Home until at least September without a day of reprieve in sight and the attachment worries me. Not for my kid, but for me.

The longer I'm home, the harder it is to leave, and the anxiety around it is already festering.
I have fears, and worries, and anxiety, and dips of depression.

But I also have time. Glorious, long lasting, move at your own stride, time.

Never in the memory of my world did I have so much time for such a long extended period.
We're working from home, homeschooling, and taking care of the house and meals, and we're doing it all on our own time.

There's no rush to eat at any appointed hour. Printing and math pages are scheduled for whenever they can get done. We have walks and bike rides and play time and quiet time whenever we feel they fit.

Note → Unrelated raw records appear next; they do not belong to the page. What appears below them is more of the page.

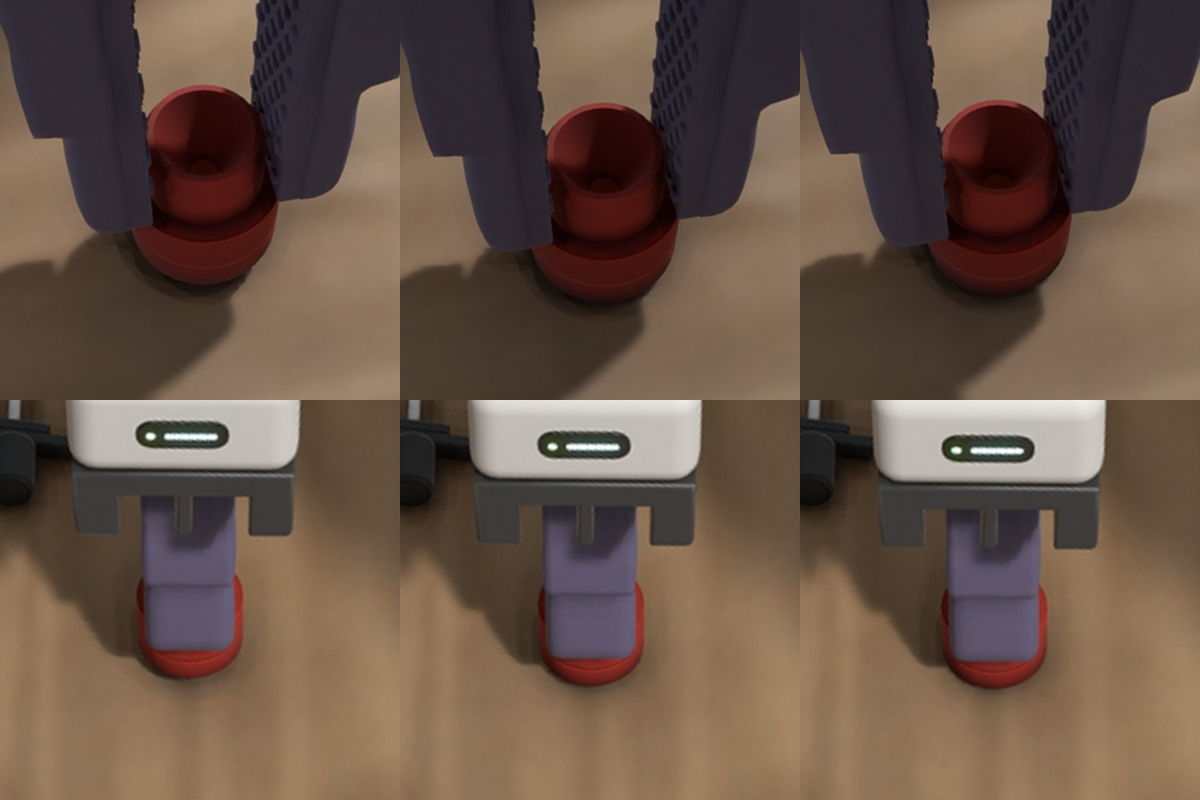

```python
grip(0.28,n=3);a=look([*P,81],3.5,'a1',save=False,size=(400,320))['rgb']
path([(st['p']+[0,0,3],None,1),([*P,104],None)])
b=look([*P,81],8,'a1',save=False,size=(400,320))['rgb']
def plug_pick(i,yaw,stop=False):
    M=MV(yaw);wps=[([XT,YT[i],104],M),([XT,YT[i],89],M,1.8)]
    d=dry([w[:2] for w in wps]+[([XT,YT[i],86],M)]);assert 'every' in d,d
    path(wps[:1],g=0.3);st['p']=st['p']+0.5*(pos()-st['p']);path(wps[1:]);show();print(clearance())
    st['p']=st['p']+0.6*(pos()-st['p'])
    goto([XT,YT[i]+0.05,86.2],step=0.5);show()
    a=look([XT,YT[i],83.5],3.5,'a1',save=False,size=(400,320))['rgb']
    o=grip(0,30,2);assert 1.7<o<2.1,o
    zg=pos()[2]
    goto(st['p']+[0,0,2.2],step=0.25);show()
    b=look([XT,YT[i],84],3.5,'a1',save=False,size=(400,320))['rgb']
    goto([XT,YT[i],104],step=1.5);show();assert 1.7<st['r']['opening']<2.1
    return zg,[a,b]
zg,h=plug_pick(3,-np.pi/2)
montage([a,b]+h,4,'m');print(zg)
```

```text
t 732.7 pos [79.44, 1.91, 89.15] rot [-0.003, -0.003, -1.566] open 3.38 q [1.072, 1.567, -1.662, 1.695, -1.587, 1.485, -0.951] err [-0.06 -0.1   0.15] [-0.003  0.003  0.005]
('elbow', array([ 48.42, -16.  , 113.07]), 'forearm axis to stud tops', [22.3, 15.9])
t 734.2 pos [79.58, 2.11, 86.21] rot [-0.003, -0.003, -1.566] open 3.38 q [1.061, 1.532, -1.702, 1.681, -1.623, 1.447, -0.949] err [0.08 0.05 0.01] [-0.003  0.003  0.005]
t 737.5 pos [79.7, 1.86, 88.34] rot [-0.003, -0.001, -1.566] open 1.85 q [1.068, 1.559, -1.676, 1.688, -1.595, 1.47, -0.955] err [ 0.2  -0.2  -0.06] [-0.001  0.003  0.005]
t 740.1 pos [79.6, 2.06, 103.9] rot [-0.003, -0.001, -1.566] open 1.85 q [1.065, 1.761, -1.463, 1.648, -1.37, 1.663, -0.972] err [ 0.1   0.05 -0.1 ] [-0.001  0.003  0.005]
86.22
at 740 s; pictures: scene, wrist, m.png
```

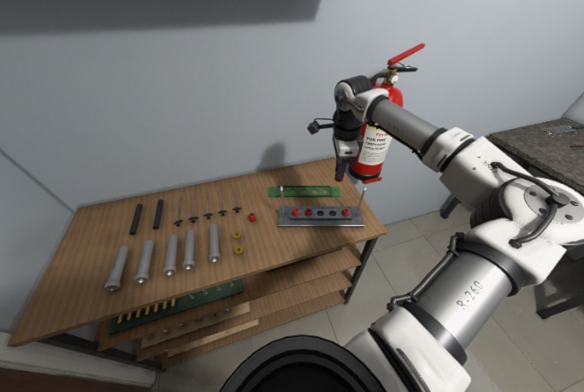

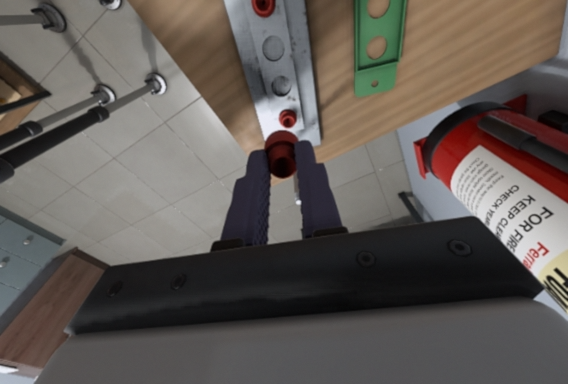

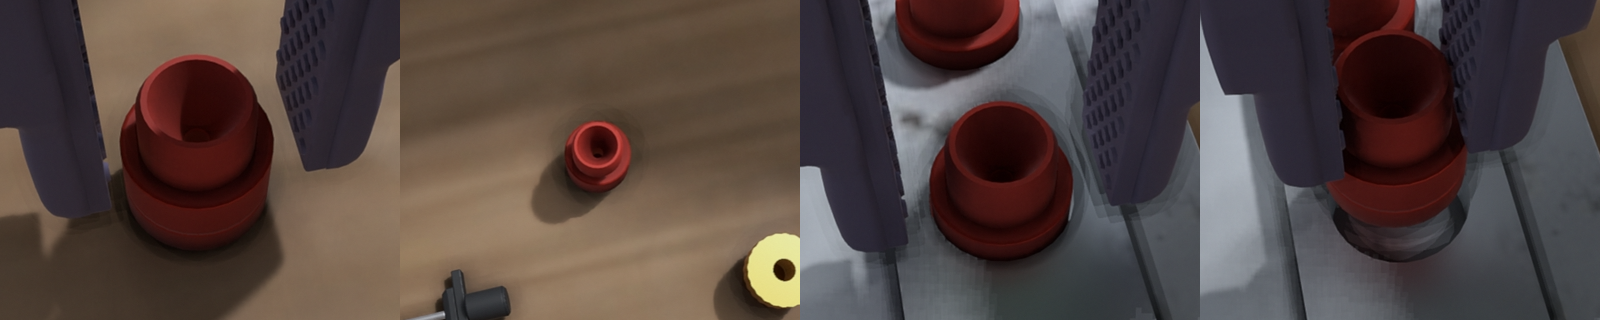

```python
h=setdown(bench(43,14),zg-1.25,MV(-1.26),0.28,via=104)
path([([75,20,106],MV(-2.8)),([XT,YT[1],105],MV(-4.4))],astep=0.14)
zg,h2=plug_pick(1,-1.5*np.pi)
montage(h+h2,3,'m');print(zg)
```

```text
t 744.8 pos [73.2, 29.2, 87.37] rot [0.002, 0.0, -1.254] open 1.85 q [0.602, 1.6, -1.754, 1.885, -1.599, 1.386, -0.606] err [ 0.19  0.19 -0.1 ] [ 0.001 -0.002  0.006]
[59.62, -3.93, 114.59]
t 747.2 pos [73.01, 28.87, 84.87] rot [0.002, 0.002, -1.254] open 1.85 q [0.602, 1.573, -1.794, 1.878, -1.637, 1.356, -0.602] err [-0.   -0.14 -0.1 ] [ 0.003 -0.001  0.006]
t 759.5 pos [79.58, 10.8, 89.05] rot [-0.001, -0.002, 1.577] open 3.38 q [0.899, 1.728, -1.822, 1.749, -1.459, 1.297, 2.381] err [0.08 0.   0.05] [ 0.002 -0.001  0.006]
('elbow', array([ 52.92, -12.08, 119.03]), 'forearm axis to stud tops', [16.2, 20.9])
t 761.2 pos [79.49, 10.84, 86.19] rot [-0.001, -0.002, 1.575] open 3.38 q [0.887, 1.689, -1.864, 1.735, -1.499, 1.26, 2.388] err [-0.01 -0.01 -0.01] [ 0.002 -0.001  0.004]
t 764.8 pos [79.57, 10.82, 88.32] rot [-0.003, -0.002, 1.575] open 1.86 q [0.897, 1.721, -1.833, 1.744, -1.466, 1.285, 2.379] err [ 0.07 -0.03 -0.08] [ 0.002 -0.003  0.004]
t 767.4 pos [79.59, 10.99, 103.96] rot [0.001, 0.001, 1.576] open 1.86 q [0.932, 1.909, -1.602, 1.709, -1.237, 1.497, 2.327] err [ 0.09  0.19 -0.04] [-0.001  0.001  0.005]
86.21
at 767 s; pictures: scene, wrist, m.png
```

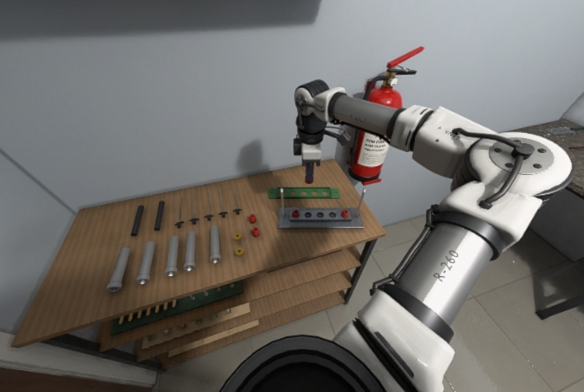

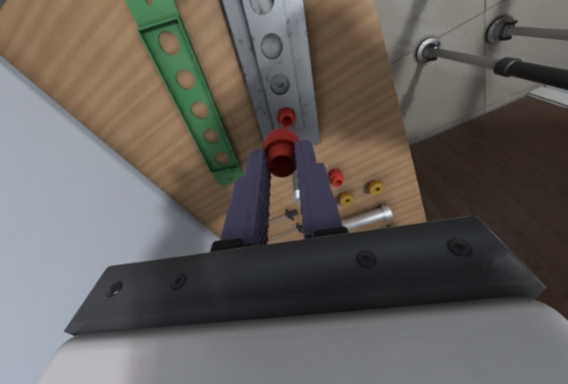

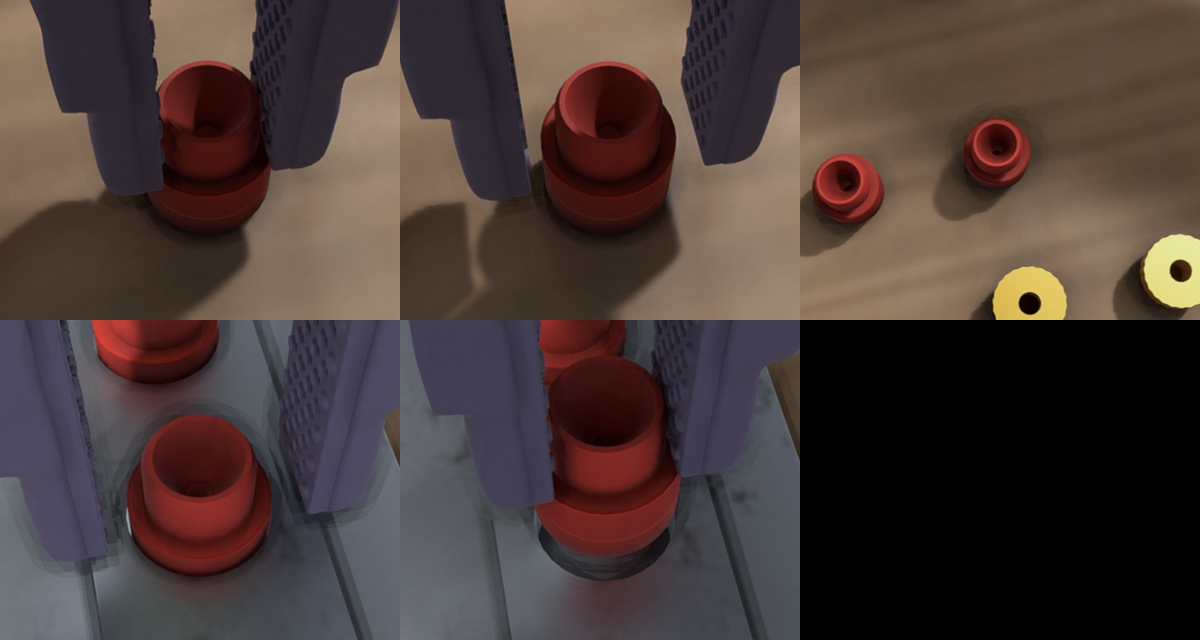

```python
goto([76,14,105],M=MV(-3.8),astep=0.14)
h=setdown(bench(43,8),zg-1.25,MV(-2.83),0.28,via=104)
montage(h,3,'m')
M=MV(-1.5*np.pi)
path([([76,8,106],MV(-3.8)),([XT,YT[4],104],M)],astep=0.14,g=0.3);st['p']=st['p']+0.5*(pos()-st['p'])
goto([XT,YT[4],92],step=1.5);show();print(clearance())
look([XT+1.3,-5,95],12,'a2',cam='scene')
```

Time. The silver lining, as a good friend mentioned the other day. No rushing to games or appointments or play dates.

Now, don't get me wrong. These are all missed, but if we're to get through this, we need to appreciate what we've been given instead. And that's TIME.

Time we never had with our families because we need to get out the door and off to work. Time we never had to ourselves because we need to eat dinner in between getting home from school and sports.

Time. The thing I'm normally obsessed over and can now put aside as an afterthought. Because I have a lot it and I can spread it out. Instead of the morning rush, I get to experience the morning calm.

It took my mental health a few days - or seven weeks - to adjust to this temporary new normal while I cried every day, but eventually, it did.

And I can breath again.

Yes, I want to go back to what was and I want to breath my own air and I want to detach from my family.

But I can breath again.

So I'll take what is with the hopes to soon return to what was.